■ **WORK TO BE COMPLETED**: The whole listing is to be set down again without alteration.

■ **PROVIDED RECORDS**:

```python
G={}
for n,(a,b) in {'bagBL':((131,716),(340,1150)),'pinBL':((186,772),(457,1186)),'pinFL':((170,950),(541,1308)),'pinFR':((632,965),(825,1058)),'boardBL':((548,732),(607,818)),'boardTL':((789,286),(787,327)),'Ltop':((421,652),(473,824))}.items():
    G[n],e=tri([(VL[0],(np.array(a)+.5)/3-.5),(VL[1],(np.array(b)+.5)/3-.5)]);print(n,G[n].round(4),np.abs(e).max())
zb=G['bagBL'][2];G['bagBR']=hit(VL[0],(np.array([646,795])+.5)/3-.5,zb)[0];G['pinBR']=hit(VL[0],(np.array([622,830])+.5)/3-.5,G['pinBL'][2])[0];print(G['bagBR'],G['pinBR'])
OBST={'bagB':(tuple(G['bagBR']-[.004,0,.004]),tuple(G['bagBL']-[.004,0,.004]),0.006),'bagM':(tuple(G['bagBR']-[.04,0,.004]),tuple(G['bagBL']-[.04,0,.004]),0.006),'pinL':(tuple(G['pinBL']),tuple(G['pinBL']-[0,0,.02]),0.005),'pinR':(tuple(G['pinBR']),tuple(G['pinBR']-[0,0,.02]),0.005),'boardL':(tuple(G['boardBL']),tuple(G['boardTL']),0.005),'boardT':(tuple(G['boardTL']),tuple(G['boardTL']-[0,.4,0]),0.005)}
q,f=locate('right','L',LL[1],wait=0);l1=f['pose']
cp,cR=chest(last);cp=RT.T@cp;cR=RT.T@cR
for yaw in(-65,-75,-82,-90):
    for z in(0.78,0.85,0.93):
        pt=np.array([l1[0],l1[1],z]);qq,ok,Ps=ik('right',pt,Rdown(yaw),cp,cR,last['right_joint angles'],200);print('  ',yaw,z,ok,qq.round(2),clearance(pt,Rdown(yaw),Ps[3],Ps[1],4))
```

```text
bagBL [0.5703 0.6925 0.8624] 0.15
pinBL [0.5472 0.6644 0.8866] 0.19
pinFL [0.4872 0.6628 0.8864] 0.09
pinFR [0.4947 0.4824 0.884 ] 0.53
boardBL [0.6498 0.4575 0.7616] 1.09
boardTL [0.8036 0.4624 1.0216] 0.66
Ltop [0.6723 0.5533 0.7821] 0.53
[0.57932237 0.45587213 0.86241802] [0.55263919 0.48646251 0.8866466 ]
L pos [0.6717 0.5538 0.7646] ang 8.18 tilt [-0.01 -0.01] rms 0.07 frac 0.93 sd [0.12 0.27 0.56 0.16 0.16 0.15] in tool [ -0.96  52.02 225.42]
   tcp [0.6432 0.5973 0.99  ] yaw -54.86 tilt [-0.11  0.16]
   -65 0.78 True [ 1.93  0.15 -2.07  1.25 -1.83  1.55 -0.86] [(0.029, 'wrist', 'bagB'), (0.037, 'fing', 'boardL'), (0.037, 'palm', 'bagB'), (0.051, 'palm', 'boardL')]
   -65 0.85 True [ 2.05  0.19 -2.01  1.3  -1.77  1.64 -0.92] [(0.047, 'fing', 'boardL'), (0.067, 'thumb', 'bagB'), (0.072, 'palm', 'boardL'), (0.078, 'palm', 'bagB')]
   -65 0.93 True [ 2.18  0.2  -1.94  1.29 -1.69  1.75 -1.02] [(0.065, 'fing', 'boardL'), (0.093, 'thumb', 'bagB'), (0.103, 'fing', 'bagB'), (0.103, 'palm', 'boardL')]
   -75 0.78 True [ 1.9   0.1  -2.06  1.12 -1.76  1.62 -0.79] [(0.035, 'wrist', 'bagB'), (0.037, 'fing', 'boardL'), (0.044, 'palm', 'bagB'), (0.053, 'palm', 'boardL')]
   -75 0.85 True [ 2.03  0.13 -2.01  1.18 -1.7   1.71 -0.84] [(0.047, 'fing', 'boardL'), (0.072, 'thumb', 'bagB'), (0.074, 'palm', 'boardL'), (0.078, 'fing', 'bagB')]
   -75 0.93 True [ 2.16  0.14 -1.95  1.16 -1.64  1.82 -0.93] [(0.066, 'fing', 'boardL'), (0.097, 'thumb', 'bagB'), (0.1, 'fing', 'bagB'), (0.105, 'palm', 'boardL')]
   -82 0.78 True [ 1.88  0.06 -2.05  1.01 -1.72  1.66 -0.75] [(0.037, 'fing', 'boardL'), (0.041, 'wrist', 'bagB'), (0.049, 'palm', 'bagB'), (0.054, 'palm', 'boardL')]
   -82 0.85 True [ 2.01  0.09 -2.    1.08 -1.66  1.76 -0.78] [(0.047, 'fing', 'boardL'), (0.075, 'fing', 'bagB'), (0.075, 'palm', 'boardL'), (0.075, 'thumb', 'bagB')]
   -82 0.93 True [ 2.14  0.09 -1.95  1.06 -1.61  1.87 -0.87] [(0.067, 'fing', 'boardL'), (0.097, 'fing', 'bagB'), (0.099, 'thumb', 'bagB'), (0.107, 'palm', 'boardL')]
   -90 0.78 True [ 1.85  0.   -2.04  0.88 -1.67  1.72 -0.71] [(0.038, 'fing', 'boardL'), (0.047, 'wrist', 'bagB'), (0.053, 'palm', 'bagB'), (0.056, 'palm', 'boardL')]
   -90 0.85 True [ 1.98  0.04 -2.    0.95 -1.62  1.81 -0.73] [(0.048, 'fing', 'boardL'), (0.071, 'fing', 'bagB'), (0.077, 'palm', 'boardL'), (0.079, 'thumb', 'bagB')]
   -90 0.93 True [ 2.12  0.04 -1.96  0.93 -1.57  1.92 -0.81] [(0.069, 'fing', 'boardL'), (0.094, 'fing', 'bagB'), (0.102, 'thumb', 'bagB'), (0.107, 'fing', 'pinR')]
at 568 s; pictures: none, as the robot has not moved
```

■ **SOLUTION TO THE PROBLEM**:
```python
G={}
for n,(a,b) in {'bagBL':((131,716),(340,1150)),'pinBL':((186,772),(457,1186)),'pinFL':((170,950),(541,1308)),'pinFR':((632,965),(825,1058)),'boardBL':((548,732),(607,818)),'boardTL':((789,286),(787,327)),'Ltop':((421,652),(473,824))}.items():
    G[n],e=tri([(VL[0],(np.array(a)+.5)/3-.5),(VL[1],(np.array(b)+.5)/3-.5)]);print(n,G[n].round(4),np.abs(e).max())
zb=G['bagBL'][2];G['bagBR']=hit(VL[0],(np.array([646,795])+.5)/3-.5,zb)[0];G['pinBR']=hit(VL[0],(np.array([622,830])+.5)/3-.5,G['pinBL'][2])[0];print(G['bagBR'],G['pinBR'])
OBST={'bagB':(tuple(G['bagBR']-[.004,0,.004]),tuple(G['bagBL']-[.004,0,.004]),0.006),'bagM':(tuple(G['bagBR']-[.04,0,.004]),tuple(G['bagBL']-[.04,0,.004]),0.006),'pinL':(tuple(G['pinBL']),tuple(G['pinBL']-[0,0,.02]),0.005),'pinR':(tuple(G['pinBR']),tuple(G['pinBR']-[0,0,.02]),0.005),'boardL':(tuple(G['boardBL']),tuple(G['boardTL']),0.005),'boardT':(tuple(G['boardTL']),tuple(G['boardTL']-[0,.4,0]),0.005)}
q,f=locate('right','L',LL[1],wait=0);l1=f['pose']
cp,cR=chest(last);cp=RT.T@cp;cR=RT.T@cR
for yaw in(-65,-75,-82,-90):
    for z in(0.78,0.85,0.93):
        pt=np.array([l1[0],l1[1],z]);qq,ok,Ps=ik('right',pt,Rdown(yaw),cp,cR,last['right_joint angles'],200);print('  ',yaw,z,ok,qq.round(2),clearance(pt,Rdown(yaw),Ps[3],Ps[1],4))
```

```text
bagBL [0.5703 0.6925 0.8624] 0.15
pinBL [0.5472 0.6644 0.8866] 0.19
pinFL [0.4872 0.6628 0.8864] 0.09
pinFR [0.4947 0.4824 0.884 ] 0.53
boardBL [0.6498 0.4575 0.7616] 1.09
boardTL [0.8036 0.4624 1.0216] 0.66
Ltop [0.6723 0.5533 0.7821] 0.53
[0.57932237 0.45587213 0.86241802] [0.55263919 0.48646251 0.8866466 ]
L pos [0.6717 0.5538 0.7646] ang 8.18 tilt [-0.01 -0.01] rms 0.07 frac 0.93 sd [0.12 0.27 0.56 0.16 0.16 0.15] in tool [ -0.96  52.02 225.42]
   tcp [0.6432 0.5973 0.99  ] yaw -54.86 tilt [-0.11  0.16]
   -65 0.78 True [ 1.93  0.15 -2.07  1.25 -1.83  1.55 -0.86] [(0.029, 'wrist', 'bagB'), (0.037, 'fing', 'boardL'), (0.037, 'palm', 'bagB'), (0.051, 'palm', 'boardL')]
   -65 0.85 True [ 2.05  0.19 -2.01  1.3  -1.77  1.64 -0.92] [(0.047, 'fing', 'boardL'), (0.067, 'thumb', 'bagB'), (0.072, 'palm', 'boardL'), (0.078, 'palm', 'bagB')]
   -65 0.93 True [ 2.18  0.2  -1.94  1.29 -1.69  1.75 -1.02] [(0.065, 'fing', 'boardL'), (0.093, 'thumb', 'bagB'), (0.103, 'fing', 'bagB'), (0.103, 'palm', 'boardL')]
   -75 0.78 True [ 1.9   0.1  -2.06  1.12 -1.76  1.62 -0.79] [(0.035, 'wrist', 'bagB'), (0.037, 'fing', 'boardL'), (0.044, 'palm', 'bagB'), (0.053, 'palm', 'boardL')]
   -75 0.85 True [ 2.03  0.13 -2.01  1.18 -1.7   1.71 -0.84] [(0.047, 'fing', 'boardL'), (0.072, 'thumb', 'bagB'), (0.074, 'palm', 'boardL'), (0.078, 'fing', 'bagB')]
   -75 0.93 True [ 2.16  0.14 -1.95  1.16 -1.64  1.82 -0.93] [(0.066, 'fing', 'boardL'), (0.097, 'thumb', 'bagB'), (0.1, 'fing', 'bagB'), (0.105, 'palm', 'boardL')]
   -82 0.78 True [ 1.88  0.06 -2.05  1.01 -1.72  1.66 -0.75] [(0.037, 'fing', 'boardL'), (0.041, 'wrist', 'bagB'), (0.049, 'palm', 'bagB'), (0.054, 'palm', 'boardL')]
   -82 0.85 True [ 2.01  0.09 -2.    1.08 -1.66  1.76 -0.78] [(0.047, 'fing', 'boardL'), (0.075, 'fing', 'bagB'), (0.075, 'palm', 'boardL'), (0.075, 'thumb', 'bagB')]
   -82 0.93 True [ 2.14  0.09 -1.95  1.06 -1.61  1.87 -0.87] [(0.067, 'fing', 'boardL'), (0.097, 'fing', 'bagB'), (0.099, 'thumb', 'bagB'), (0.107, 'palm', 'boardL')]
   -90 0.78 True [ 1.85  0.   -2.04  0.88 -1.67  1.72 -0.71] [(0.038, 'fing', 'boardL'), (0.047, 'wrist', 'bagB'), (0.053, 'palm', 'bagB'), (0.056, 'palm', 'boardL')]
   -90 0.85 True [ 1.98  0.04 -2.    0.95 -1.62  1.81 -0.73] [(0.048, 'fing', 'boardL'), (0.071, 'fing', 'bagB'), (0.077, 'palm', 'boardL'), (0.079, 'thumb', 'bagB')]
   -90 0.93 True [ 2.12  0.04 -1.96  0.93 -1.57  1.92 -0.81] [(0.069, 'fing', 'boardL'), (0.094, 'fing', 'bagB'), (0.102, 'thumb', 'bagB'), (0.107, 'fing', 'pinR')]
at 568 s; pictures: none, as the robot has not moved
```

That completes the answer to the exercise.